The Debt Yield Test: A Great Equalizer
By Jay Maddox, Principal, Avison Young: How this alternative measurement levels the playing field compared to traditional underwriting ratios.
By Jay Maddox, Principal, Avison Young
Commercial real estate lenders customarily deploy two key loan underwriting ratios: the debt coverage ratio (DCR) and the loan-to-value ratio (LTV). But these ratios don’t necessarily paint a complete picture and can in some cases provide misleading results. Consequently, lenders are increasingly using a debt yield calculation as an additional loan sizing parameter. However, it isn’t being used universally and is often misunderstood. A deeper understanding reveals the debt yield can be the “equalizer” that levels the playing field compared to traditional underwriting ratios.
What is the Debt Yield?
Debt yield is the lender’s underwritten net operating income divided by the loan amount. For example, if the required minimum debt yield is 10 percent and the project NOI is $500,000, the maximum loan amount would be $5 million. A low debt yield requirement results in higher leverage and implies increased risk, while a high debt yield limits proceeds and implies less risk for the lender. Debt yield requirements are typically higher for bridge and construction loans than for permanent loans on stabilized properties.
Debt Yield vs. Traditional Underwriting Ratios
The LTV ratio is the loan amount divided by the property value. A low LTV ratio implies low risk, and vice versa for a high LTV ratio. However, the LTV ratio can be higher or lower for the same loan amount depending upon the valuation, while the debt yield would remain constant and independent of the valuation. As we experienced during the Great Recession, valuations can be overstated and volatile, and they can decline rapidly. Loans underwritten in 2006 and 2007 that appeared to be an acceptable risk based on 70 to 75 percent LTV ratios were suddenly underwater in 2008 and 2009, when values collapsed by 40 percent and a wave of foreclosures ensued. The obvious lesson learned is that today’s LTV may not be a reliable indicator of tomorrow’s risk.
The DCR is the lender’s underwritten NOI divided by debt service.
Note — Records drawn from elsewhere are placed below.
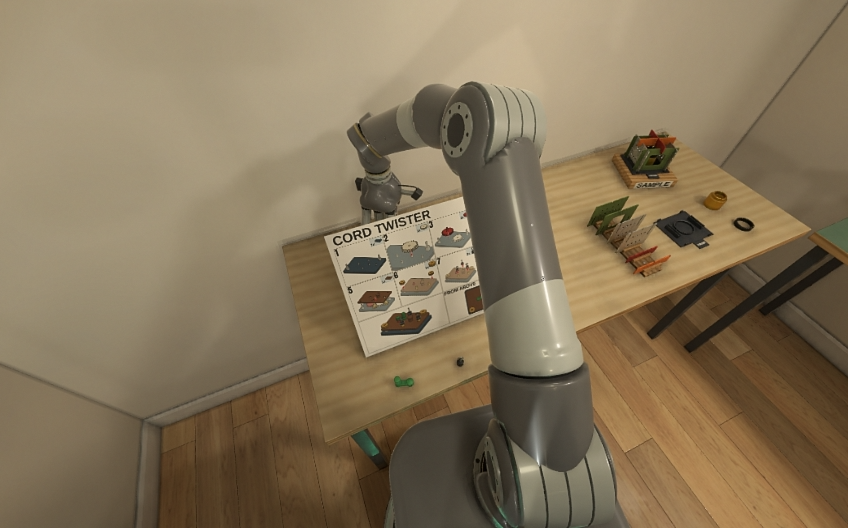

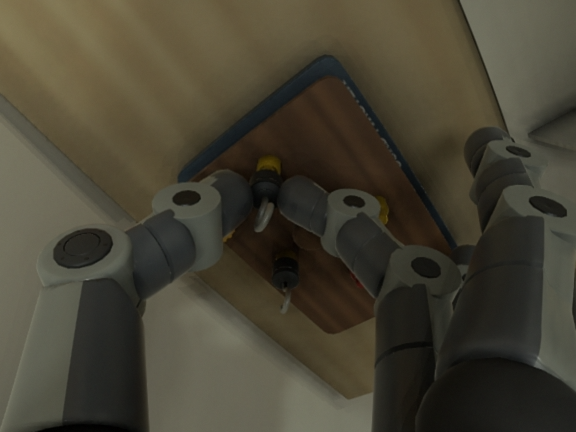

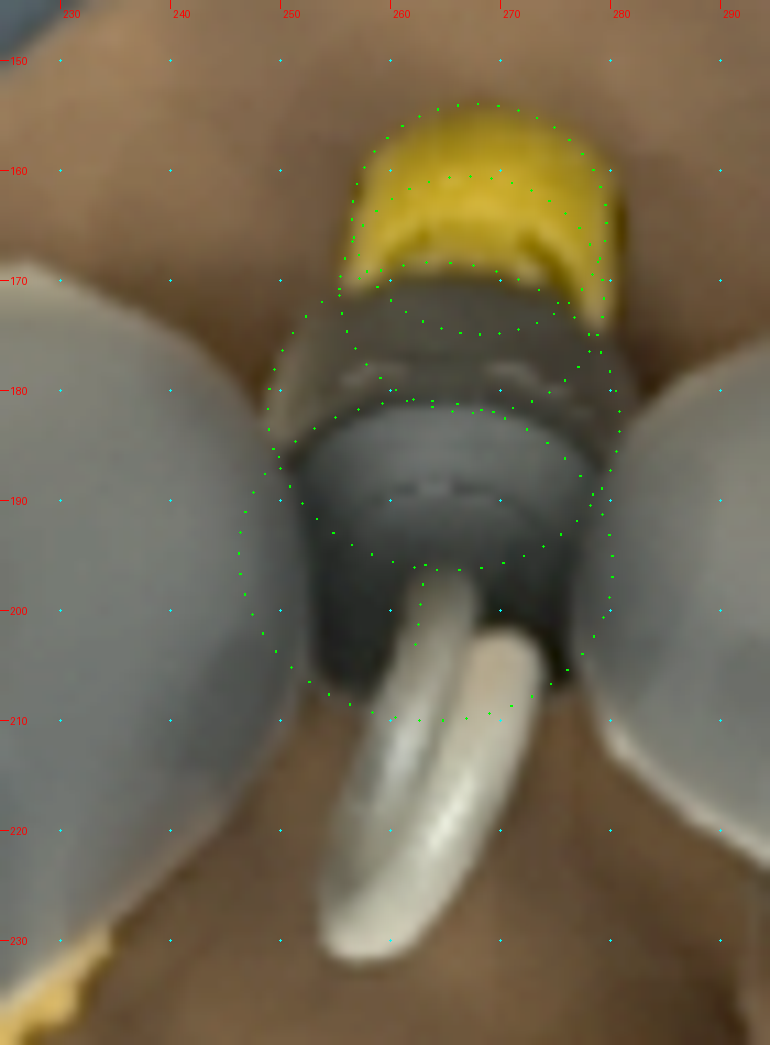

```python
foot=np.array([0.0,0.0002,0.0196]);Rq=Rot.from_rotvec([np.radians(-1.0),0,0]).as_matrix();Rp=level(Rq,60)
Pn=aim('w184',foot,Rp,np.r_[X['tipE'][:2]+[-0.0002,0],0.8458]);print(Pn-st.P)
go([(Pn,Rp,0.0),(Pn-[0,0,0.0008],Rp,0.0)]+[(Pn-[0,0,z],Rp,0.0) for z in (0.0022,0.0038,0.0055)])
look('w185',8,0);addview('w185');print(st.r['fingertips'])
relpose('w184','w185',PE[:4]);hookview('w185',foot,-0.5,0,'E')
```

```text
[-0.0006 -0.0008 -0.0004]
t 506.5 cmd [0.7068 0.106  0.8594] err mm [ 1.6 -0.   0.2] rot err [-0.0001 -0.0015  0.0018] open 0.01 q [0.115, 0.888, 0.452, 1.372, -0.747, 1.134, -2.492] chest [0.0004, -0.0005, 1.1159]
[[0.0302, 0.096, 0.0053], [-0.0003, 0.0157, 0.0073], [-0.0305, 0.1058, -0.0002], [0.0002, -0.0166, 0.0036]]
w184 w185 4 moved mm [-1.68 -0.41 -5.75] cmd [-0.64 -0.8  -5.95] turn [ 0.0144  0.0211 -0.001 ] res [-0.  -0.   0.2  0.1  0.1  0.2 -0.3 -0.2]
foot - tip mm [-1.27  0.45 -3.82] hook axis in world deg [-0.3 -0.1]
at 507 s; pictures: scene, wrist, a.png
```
For example, NOI of $500,000 with debt service of $400,000 would equate to a DCR of 1.25-to-1. However, the DCR can be manipulated by varying the principal amortization, the interest rate or both (see table at left.) In the table example, the lender’s threshold DCR is 1.25x for a proposed $6 million loan. By simply reducing the interest rate from 5.50 percent to 5.25 percent, the loan underwriting passes the DCR test, since the ratio increases from 1.22x to 1.26x. In the second example, the loan fails the DCR test at 25- or 27-year amortization but passes the test using 30-year amortization.
Despite the above manipulations, the debt yield calculation remains constant at 8.33 percent and provides a static risk measure independent of the interest rate or amortization period. If the lender’s debt yield requirement is less than 8.33 percent, the loan amount would meet the test, and if greater than 8.33 percent, the loan would not meet the test. The debt yield test is the “equalizer” because it doesn’t rely on these factors and therefore is an objective risk measure.
Assessing Repayment Risk
When underwriting any loan, the lender must assess the future likelihood of repayment via refinancing the loan at maturity. Lenders typically assume higher exit cap rates and interest rates, and may also assume more conservative DCR or LTV ratios than the initial loan underwriting. However, as discussed, these ratios can be manipulated by varying the interest rate, amortization period or market value. On the contrary, using an exit debt yield provides a static risk measure that is independent of these factors.
To be sure, commercial real estate loan underwriting involves a much deeper assessment than financial ratio analysis, which does not take into account the borrower’s financial strength, tenant credit quality, property location or the impact of competing developments (to name a few considerations). However, lenders are increasingly deploying the debt yield in their underwriting, and borrowers need to clearly understand how the lender uses it early in the loan underwriting process in order to avoid surprises later.